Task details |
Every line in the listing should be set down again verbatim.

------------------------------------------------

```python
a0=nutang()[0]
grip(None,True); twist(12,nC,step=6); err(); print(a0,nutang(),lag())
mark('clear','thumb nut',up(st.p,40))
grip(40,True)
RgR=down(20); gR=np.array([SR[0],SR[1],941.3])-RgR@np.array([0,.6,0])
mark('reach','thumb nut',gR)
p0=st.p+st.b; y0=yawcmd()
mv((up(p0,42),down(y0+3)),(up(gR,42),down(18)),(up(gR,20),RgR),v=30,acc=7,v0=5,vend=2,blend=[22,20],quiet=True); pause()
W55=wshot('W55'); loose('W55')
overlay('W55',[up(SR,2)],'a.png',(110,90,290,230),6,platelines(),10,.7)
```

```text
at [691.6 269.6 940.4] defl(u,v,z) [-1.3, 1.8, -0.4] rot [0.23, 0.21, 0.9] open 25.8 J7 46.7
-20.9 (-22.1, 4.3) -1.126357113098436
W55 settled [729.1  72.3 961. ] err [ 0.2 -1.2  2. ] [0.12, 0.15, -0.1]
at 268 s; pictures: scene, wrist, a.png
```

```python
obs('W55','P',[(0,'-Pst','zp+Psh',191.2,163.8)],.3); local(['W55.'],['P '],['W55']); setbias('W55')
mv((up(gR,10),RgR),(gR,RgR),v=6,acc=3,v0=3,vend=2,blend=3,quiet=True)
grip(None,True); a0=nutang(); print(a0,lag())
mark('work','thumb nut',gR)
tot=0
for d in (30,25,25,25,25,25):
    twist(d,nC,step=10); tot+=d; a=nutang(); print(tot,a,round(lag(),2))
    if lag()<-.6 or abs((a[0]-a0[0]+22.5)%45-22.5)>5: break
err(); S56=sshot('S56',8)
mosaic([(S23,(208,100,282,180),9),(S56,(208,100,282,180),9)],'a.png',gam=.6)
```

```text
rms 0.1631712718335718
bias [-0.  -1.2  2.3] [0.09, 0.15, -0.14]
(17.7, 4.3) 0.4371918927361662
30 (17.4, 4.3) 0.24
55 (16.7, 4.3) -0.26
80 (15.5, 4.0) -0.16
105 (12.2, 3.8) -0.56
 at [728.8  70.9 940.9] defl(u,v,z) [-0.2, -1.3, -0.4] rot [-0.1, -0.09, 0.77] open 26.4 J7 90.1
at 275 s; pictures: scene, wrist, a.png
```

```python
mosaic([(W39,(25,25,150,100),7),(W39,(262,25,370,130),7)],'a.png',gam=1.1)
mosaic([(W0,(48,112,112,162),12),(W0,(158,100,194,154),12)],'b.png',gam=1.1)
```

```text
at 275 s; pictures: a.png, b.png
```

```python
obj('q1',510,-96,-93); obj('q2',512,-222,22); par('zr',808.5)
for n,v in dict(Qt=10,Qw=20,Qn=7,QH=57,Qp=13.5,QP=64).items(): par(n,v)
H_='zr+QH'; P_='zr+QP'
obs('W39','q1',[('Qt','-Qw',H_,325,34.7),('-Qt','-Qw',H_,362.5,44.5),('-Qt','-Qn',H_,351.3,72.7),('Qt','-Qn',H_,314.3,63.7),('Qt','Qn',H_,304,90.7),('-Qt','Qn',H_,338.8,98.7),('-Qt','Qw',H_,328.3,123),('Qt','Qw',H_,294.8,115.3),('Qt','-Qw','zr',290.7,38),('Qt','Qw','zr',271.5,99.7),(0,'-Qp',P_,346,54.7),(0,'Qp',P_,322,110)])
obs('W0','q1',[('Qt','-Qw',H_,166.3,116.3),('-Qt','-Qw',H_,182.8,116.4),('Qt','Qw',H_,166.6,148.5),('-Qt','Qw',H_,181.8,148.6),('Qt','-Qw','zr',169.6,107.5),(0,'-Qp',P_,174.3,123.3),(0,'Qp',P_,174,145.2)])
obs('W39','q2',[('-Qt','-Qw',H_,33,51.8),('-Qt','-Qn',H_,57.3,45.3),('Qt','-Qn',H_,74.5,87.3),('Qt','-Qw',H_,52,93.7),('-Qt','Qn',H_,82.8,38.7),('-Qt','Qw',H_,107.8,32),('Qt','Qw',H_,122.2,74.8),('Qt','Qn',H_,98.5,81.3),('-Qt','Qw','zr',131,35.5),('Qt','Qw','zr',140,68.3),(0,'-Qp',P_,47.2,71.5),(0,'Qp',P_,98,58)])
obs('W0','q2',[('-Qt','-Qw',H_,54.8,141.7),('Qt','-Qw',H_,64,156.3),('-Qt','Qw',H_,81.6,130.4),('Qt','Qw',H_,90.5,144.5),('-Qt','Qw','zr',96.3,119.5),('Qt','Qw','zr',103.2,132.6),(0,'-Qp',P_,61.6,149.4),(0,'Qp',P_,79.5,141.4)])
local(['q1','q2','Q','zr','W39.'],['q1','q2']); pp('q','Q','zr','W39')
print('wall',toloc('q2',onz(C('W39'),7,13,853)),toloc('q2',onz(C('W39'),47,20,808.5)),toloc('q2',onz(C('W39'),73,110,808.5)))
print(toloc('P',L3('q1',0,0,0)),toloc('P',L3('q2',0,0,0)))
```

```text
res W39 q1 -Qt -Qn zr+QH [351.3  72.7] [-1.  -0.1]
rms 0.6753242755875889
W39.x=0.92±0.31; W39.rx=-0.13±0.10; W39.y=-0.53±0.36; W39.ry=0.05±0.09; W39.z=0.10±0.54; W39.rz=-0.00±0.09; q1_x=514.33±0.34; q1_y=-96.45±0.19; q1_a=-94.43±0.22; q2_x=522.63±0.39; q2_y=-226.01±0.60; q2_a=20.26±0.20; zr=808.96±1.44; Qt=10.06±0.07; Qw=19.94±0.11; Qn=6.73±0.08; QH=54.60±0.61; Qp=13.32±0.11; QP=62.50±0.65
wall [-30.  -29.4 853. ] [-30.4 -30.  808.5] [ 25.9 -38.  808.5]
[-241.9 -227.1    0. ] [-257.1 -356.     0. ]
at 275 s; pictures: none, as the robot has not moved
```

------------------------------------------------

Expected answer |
```python
a0=nutang()[0]
grip(None,True); twist(12,nC,step=6); err(); print(a0,nutang(),lag())
mark('clear','thumb nut',up(st.p,40))
grip(40,True)
RgR=down(20); gR=np.array([SR[0],SR[1],941.3])-RgR@np.array([0,.6,0])
mark('reach','thumb nut',gR)
p0=st.p+st.b; y0=yawcmd()
mv((up(p0,42),down(y0+3)),(up(gR,42),down(18)),(up(gR,20),RgR),v=30,acc=7,v0=5,vend=2,blend=[22,20],quiet=True); pause()
W55=wshot('W55'); loose('W55')
overlay('W55',[up(SR,2)],'a.png',(110,90,290,230),6,platelines(),10,.7)
```

```text
at [691.6 269.6 940.4] defl(u,v,z) [-1.3, 1.8, -0.4] rot [0.23, 0.21, 0.9] open 25.8 J7 46.7
-20.9 (-22.1, 4.3) -1.126357113098436
W55 settled [729.1  72.3 961. ] err [ 0.2 -1.2  2. ] [0.12, 0.15, -0.1]
at 268 s; pictures: scene, wrist, a.png
```

```python
obs('W55','P',[(0,'-Pst','zp+Psh',191.2,163.8)],.3); local(['W55.'],['P '],['W55']); setbias('W55')
mv((up(gR,10),RgR),(gR,RgR),v=6,acc=3,v0=3,vend=2,blend=3,quiet=True)
grip(None,True); a0=nutang(); print(a0,lag())
mark('work','thumb nut',gR)
tot=0
for d in (30,25,25,25,25,25):
    twist(d,nC,step=10); tot+=d; a=nutang(); print(tot,a,round(lag(),2))
    if lag()<-.6 or abs((a[0]-a0[0]+22.5)%45-22.5)>5: break
err(); S56=sshot('S56',8)
mosaic([(S23,(208,100,282,180),9),(S56,(208,100,282,180),9)],'a.png',gam=.6)
```

```text
rms 0.1631712718335718
bias [-0.  -1.2  2.3] [0.09, 0.15, -0.14]
(17.7, 4.3) 0.4371918927361662
30 (17.4, 4.3) 0.24
55 (16.7, 4.3) -0.26
80 (15.5, 4.0) -0.16
105 (12.2, 3.8) -0.56
 at [728.8  70.9 940.9] defl(u,v,z) [-0.2, -1.3, -0.4] rot [-0.1, -0.09, 0.77] open 26.4 J7 90.1
at 275 s; pictures: scene, wrist, a.png
```

```python
mosaic([(W39,(25,25,150,100),7),(W39,(262,25,370,130),7)],'a.png',gam=1.1)
mosaic([(W0,(48,112,112,162),12),(W0,(158,100,194,154),12)],'b.png',gam=1.1)
```

```text
at 275 s; pictures: a.png, b.png
```

```python
obj('q1',510,-96,-93); obj('q2',512,-222,22); par('zr',808.5)
for n,v in dict(Qt=10,Qw=20,Qn=7,QH=57,Qp=13.5,QP=64).items(): par(n,v)
H_='zr+QH'; P_='zr+QP'
obs('W39','q1',[('Qt','-Qw',H_,325,34.7),('-Qt','-Qw',H_,362.5,44.5),('-Qt','-Qn',H_,351.3,72.7),('Qt','-Qn',H_,314.3,63.7),('Qt','Qn',H_,304,90.7),('-Qt','Qn',H_,338.8,98.7),('-Qt','Qw',H_,328.3,123),('Qt','Qw',H_,294.8,115.3),('Qt','-Qw','zr',290.7,38),('Qt','Qw','zr',271.5,99.7),(0,'-Qp',P_,346,54.7),(0,'Qp',P_,322,110)])
obs('W0','q1',[('Qt','-Qw',H_,166.3,116.3),('-Qt','-Qw',H_,182.8,116.4),('Qt','Qw',H_,166.6,148.5),('-Qt','Qw',H_,181.8,148.6),('Qt','-Qw','zr',169.6,107.5),(0,'-Qp',P_,174.3,123.3),(0,'Qp',P_,174,145.2)])
obs('W39','q2',[('-Qt','-Qw',H_,33,51.8),('-Qt','-Qn',H_,57.3,45.3),('Qt','-Qn',H_,74.5,87.3),('Qt','-Qw',H_,52,93.7),('-Qt','Qn',H_,82.8,38.7),('-Qt','Qw',H_,107.8,32),('Qt','Qw',H_,122.2,74.8),('Qt','Qn',H_,98.5,81.3),('-Qt','Qw','zr',131,35.5),('Qt','Qw','zr',140,68.3),(0,'-Qp',P_,47.2,71.5),(0,'Qp',P_,98,58)])
obs('W0','q2',[('-Qt','-Qw',H_,54.8,141.7),('Qt','-Qw',H_,64,156.3),('-Qt','Qw',H_,81.6,130.4),('Qt','Qw',H_,90.5,144.5),('-Qt','Qw','zr',96.3,119.5),('Qt','Qw','zr',103.2,132.6),(0,'-Qp',P_,61.6,149.4),(0,'Qp',P_,79.5,141.4)])
local(['q1','q2','Q','zr','W39.'],['q1','q2']); pp('q','Q','zr','W39')
print('wall',toloc('q2',onz(C('W39'),7,13,853)),toloc('q2',onz(C('W39'),47,20,808.5)),toloc('q2',onz(C('W39'),73,110,808.5)))
print(toloc('P',L3('q1',0,0,0)),toloc('P',L3('q2',0,0,0)))
```

```text
res W39 q1 -Qt -Qn zr+QH [351.3  72.7] [-1.  -0.1]
rms 0.6753242755875889
W39.x=0.92±0.31; W39.rx=-0.13±0.10; W39.y=-0.53±0.36; W39.ry=0.05±0.09; W39.z=0.10±0.54; W39.rz=-0.00±0.09; q1_x=514.33±0.34; q1_y=-96.45±0.19; q1_a=-94.43±0.22; q2_x=522.63±0.39; q2_y=-226.01±0.60; q2_a=20.26±0.20; zr=808.96±1.44; Qt=10.06±0.07; Qw=19.94±0.11; Qn=6.73±0.08; QH=54.60±0.61; Qp=13.32±0.11; QP=62.50±0.65
wall [-30.  -29.4 853. ] [-30.4 -30.  808.5] [ 25.9 -38.  808.5]
[-241.9 -227.1    0. ] [-257.1 -356.     0. ]
at 275 s; pictures: none, as the robot has not moved
```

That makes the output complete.